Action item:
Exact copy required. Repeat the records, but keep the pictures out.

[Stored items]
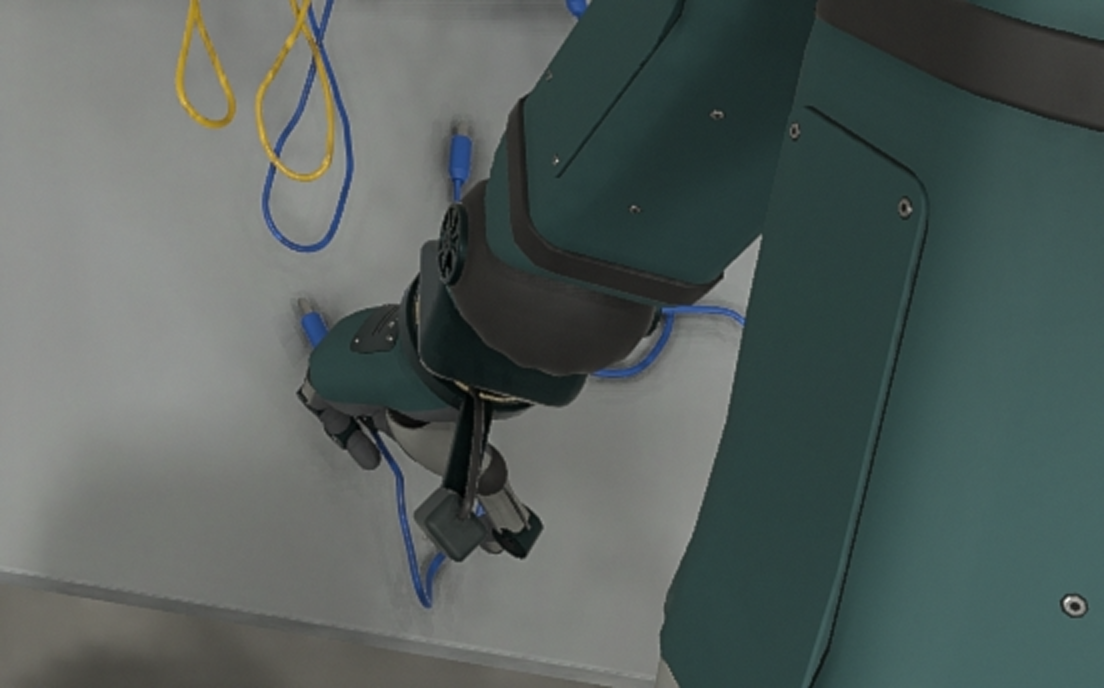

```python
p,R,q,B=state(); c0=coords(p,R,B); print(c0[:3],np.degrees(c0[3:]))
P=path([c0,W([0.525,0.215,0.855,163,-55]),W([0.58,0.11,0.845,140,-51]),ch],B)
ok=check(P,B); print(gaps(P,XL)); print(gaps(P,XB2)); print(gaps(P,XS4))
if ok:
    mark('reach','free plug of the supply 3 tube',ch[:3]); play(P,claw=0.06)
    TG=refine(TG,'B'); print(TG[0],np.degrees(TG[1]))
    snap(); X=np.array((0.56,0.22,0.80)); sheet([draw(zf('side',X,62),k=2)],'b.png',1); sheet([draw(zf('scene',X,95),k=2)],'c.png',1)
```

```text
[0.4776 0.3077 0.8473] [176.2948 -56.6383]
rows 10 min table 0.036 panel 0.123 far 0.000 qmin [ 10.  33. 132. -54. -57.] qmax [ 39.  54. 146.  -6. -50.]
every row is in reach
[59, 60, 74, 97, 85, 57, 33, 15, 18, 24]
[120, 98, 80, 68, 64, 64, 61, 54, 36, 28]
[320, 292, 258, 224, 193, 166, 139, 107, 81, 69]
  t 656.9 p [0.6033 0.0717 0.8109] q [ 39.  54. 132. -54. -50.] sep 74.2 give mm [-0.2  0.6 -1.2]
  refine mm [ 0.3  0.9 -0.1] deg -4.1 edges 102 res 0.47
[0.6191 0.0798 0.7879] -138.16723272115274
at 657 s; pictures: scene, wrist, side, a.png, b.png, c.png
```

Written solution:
```python
p,R,q,B=state(); c0=coords(p,R,B); print(c0[:3],np.degrees(c0[3:]))
P=path([c0,W([0.525,0.215,0.855,163,-55]),W([0.58,0.11,0.845,140,-51]),ch],B)
ok=check(P,B); print(gaps(P,XL)); print(gaps(P,XB2)); print(gaps(P,XS4))
if ok:
    mark('reach','free plug of the supply 3 tube',ch[:3]); play(P,claw=0.06)
    TG=refine(TG,'B'); print(TG[0],np.degrees(TG[1]))
    snap(); X=np.array((0.56,0.22,0.80)); sheet([draw(zf('side',X,62),k=2)],'b.png',1); sheet([draw(zf('scene',X,95),k=2)],'c.png',1)
```

```text
[0.4776 0.3077 0.8473] [176.2948 -56.6383]
rows 10 min table 0.036 panel 0.123 far 0.000 qmin [ 10.  33. 132. -54. -57.] qmax [ 39.  54. 146.  -6. -50.]
every row is in reach
[59, 60, 74, 97, 85, 57, 33, 15, 18, 24]
[120, 98, 80, 68, 64, 64, 61, 54, 36, 28]
[320, 292, 258, 224, 193, 166, 139, 107, 81, 69]
  t 656.9 p [0.6033 0.0717 0.8109] q [ 39.  54. 132. -54. -50.] sep 74.2 give mm [-0.2  0.6 -1.2]
  refine mm [ 0.3  0.9 -0.1] deg -4.1 edges 102 res 0.47
[0.6191 0.0798 0.7879] -138.16723272115274
at 657 s; pictures: scene, wrist, side, a.png, b.png, c.png
```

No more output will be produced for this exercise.